Gina’s reclined on the sofa, her newly tanned feet on Jim’s knees. There’s two empty bottles of wine and one still on the go.
‘Hey, stranger.’ Gina wipes an actual tear of laughter from her face. I don’t recall ever seeing her laugh like that.
‘How was Le Cane?’ she gives an exaggerated wink.
‘Yeah, great thanks.’ I sound completely unconvincing. ‘How was New York more to the point? Hilarious, obviously.’
The snipeyness comes from somewhere I don’t recognize. Thankfully they’re both far too pissed to notice.
‘Amaazing,’ she gushes.
‘You’ve got to see the pictures,’ says Jim.
‘Me and Michelle want to live there, I’m telling you, best city in the world.’
‘So did you pull?’ I ask, feeling suddenly sickened by New York, by this, by everything. ‘You know me,’ slurs Gina.
‘I’ll take that as a yes, then. And the food? Did you have pancakes, eggs sunny-side-up and all that? You still look skinny.’
‘Amazing, stuffed my face.’ She pokes Jim playfully. ‘But it was nowhere near as good as what I ate tonight.’
‘Oh yeah, how was the dinner, Jim?’
‘OhmiGod,
lush,
’ gushes Gina, totally cutting in.
‘Great, perfect actually,’ confirms Jim, through drunken, half-closed eyes. ‘But we’re a bit pissed, sorry.’ For some reason his apologetic grimace makes me want to punch him, square in the face.
‘You don’t have to apologize,’ I say. ‘Anyway, I’m knackered. Have a good rest of the night, I’m off to bed.’
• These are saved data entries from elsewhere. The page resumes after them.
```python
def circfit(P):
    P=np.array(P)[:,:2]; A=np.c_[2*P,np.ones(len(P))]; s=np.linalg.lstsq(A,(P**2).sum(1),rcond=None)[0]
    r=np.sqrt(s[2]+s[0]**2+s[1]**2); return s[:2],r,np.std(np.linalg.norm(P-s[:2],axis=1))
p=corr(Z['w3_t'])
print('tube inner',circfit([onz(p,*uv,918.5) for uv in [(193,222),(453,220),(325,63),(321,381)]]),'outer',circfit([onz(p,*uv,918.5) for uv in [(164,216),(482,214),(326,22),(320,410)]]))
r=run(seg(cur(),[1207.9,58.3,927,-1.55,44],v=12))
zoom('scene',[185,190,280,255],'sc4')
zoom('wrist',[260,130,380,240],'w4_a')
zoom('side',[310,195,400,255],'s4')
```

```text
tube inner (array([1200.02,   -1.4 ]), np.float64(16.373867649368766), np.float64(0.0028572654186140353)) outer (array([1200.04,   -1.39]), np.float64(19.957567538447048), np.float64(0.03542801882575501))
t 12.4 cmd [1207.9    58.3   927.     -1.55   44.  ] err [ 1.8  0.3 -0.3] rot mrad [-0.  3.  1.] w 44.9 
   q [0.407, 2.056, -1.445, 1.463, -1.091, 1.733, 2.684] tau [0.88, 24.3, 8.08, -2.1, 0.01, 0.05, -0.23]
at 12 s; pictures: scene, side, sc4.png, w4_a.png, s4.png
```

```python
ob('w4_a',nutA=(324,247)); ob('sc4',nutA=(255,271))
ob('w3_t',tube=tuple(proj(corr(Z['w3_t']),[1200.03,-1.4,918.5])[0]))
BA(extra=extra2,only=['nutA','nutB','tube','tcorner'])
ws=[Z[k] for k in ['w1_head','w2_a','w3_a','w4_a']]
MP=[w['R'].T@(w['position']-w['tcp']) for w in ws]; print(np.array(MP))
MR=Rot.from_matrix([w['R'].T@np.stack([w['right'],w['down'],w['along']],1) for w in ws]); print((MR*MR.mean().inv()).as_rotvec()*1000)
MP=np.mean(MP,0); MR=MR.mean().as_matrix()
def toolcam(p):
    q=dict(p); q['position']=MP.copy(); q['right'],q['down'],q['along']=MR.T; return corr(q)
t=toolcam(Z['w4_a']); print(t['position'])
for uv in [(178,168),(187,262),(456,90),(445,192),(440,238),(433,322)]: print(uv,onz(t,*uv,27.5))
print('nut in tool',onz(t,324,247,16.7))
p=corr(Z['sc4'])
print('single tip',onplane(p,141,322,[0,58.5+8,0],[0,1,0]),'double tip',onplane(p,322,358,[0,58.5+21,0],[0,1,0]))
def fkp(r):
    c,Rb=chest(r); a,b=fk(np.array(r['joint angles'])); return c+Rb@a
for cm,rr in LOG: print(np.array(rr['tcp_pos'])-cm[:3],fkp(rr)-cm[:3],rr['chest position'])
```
I brush my teeth vigorously and spit into the sink. Where the hell did that come from? That feeling, just then? It was like milk turning sour, a curdling of feelings. And I didn’t recognize it, I definitely didn’t like it
.
Downstairs, I can still hear the gentle lull of ‘Coney Island’. I bet Gina went to Coney Island when she was in New York. I bet she’s telling Jim all about it. I walk onto the landing, I hear the lounge door open, hushed laughter in the hallway, the creak of the front
door. Gina’s leaving. I go into my room and watch from the window. Outside the night is black and starless and I can see the smoke from Gina’s cigarette trail behind her as she walks away. My rooms feels cold, I shut the curtains, get straight into bed and turn out the light.
I’m just drifting off when it suddenly occurs to me, the feeling, that feeling, it’s jealousy. I’m
jealous
?! Must be the hormones I think. Just the hormones, messing with your head. Two hours later, I’m still wide awake.